학술논문

LQR performance for multi-agent systems: Benefits of introducing delayed inter-agent measurements
Document Type
Conference
Source
52nd IEEE Conference on Decision and Control Decision and Control (CDC), 2013 IEEE 52nd Annual Conference on. :5150-5155 Dec, 2013
Subject
Computing and Processing
Equations
Collaboration
Analytical models
Laplace equations
Language
ISSN
0191-2216
Abstract
This paper deals with the design of an optimal controller for a set of identical multi-agent systems. The problem under consideration is to examine if there is any benefit to adding to the classical local optimal control law, obtained from solving a Riccati equation, a term which depends on delayed relative information with respect to neighbouring agents.

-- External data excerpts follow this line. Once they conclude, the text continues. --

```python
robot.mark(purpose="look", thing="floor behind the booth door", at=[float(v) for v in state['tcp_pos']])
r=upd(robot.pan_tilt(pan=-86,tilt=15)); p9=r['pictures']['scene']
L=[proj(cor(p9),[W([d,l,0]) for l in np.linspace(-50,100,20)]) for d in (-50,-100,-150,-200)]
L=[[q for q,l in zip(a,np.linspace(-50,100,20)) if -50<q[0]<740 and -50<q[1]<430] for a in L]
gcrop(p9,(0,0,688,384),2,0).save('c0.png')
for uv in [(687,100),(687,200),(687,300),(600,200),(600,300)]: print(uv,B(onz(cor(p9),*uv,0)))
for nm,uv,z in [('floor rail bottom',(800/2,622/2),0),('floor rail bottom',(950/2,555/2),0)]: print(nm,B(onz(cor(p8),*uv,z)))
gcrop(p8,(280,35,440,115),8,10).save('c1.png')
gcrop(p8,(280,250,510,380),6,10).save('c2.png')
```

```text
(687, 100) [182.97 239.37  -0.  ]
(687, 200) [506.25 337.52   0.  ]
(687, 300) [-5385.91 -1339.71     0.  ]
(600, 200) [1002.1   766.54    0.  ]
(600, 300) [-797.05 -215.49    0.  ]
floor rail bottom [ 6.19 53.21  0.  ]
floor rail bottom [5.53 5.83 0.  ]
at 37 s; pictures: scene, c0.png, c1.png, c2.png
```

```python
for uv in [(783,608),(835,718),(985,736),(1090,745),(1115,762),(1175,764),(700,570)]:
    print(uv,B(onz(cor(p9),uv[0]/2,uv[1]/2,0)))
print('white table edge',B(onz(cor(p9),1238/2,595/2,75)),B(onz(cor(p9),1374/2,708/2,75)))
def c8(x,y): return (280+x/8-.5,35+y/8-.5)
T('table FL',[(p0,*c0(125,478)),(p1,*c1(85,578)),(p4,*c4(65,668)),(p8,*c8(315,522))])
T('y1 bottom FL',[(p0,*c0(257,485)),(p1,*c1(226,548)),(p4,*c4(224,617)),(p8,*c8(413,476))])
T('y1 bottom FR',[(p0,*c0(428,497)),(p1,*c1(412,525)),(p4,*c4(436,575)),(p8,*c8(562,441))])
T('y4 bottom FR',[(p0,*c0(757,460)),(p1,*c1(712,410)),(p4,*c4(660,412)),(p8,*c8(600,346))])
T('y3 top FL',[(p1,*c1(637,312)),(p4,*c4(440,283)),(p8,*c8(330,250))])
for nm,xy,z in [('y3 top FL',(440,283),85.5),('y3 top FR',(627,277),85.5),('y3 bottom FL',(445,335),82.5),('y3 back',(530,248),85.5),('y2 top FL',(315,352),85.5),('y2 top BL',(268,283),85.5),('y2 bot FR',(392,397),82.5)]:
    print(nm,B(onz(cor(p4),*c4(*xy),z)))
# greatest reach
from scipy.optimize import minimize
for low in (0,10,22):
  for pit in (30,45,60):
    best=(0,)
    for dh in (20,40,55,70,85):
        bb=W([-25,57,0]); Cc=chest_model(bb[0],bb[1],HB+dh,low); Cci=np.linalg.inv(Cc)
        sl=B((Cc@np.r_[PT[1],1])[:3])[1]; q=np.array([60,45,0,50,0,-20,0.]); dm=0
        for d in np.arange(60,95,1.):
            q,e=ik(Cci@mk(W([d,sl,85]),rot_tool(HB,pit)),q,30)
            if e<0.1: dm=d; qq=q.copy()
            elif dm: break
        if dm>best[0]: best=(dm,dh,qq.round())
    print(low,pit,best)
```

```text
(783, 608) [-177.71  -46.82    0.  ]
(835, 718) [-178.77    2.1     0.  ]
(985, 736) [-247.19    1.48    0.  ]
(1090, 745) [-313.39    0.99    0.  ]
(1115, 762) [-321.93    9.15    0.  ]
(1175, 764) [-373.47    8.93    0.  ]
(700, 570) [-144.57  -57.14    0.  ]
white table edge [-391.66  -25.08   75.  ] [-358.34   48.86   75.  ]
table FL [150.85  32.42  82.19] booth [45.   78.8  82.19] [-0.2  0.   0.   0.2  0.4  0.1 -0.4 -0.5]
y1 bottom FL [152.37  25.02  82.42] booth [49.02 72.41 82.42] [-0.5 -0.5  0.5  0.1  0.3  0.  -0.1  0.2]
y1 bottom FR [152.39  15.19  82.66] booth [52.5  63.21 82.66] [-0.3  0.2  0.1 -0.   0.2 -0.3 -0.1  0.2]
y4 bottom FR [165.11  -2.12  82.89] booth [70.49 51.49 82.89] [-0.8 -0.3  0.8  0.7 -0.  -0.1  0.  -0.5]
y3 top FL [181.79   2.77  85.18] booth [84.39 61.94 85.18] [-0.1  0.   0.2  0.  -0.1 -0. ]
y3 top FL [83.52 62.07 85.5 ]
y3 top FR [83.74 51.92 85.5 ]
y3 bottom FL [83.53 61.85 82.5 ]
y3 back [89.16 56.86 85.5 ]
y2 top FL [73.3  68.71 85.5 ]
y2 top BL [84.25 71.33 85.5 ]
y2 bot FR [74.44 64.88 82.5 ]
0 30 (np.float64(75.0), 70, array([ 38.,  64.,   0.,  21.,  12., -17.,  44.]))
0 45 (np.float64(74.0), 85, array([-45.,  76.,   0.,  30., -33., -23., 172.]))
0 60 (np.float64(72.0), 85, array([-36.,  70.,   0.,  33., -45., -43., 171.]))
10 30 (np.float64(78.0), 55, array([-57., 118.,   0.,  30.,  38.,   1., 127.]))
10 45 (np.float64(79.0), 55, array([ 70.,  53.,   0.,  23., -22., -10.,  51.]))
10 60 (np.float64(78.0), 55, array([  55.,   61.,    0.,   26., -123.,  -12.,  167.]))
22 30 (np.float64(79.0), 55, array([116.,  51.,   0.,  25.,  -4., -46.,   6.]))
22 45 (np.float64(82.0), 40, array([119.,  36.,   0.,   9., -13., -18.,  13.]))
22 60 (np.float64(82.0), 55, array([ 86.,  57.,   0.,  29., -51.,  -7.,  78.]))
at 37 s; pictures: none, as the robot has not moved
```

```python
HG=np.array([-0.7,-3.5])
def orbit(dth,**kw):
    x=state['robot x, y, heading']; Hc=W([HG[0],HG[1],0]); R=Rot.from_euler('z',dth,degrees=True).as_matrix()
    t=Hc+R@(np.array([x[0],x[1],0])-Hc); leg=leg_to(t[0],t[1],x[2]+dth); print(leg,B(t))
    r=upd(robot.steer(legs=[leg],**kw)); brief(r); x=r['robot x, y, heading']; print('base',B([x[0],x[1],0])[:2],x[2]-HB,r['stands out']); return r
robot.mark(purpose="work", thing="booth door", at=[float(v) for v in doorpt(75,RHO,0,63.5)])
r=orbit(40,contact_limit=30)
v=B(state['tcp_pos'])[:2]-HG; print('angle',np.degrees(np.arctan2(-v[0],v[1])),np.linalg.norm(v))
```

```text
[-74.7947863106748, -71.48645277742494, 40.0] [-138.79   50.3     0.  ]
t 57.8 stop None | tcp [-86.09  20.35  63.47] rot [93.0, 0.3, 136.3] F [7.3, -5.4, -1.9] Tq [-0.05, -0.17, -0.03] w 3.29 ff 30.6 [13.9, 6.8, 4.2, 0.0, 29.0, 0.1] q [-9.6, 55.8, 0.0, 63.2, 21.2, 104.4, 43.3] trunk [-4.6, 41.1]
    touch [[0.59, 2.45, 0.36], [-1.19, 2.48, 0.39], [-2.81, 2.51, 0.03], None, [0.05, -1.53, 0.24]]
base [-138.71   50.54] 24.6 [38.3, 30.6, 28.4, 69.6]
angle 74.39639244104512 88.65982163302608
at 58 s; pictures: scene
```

The resulting control law has a local linear feedback term (from solving the Riccati equation) and a consensus-like term which depends on a delayed version of the relative states with respect to its neighbours. The resulting closed loop system at a network level is linear and involves delayed states. A Lyapunov-Krasovskii approach is used to synthesize the gain associated with the consensus term to provide sub-optimal LQR-like performance at a network level. Situations are demonstrated when this approach provides better performance (in terms of the LQR cost) than when a traditional decentralised approach is adopted.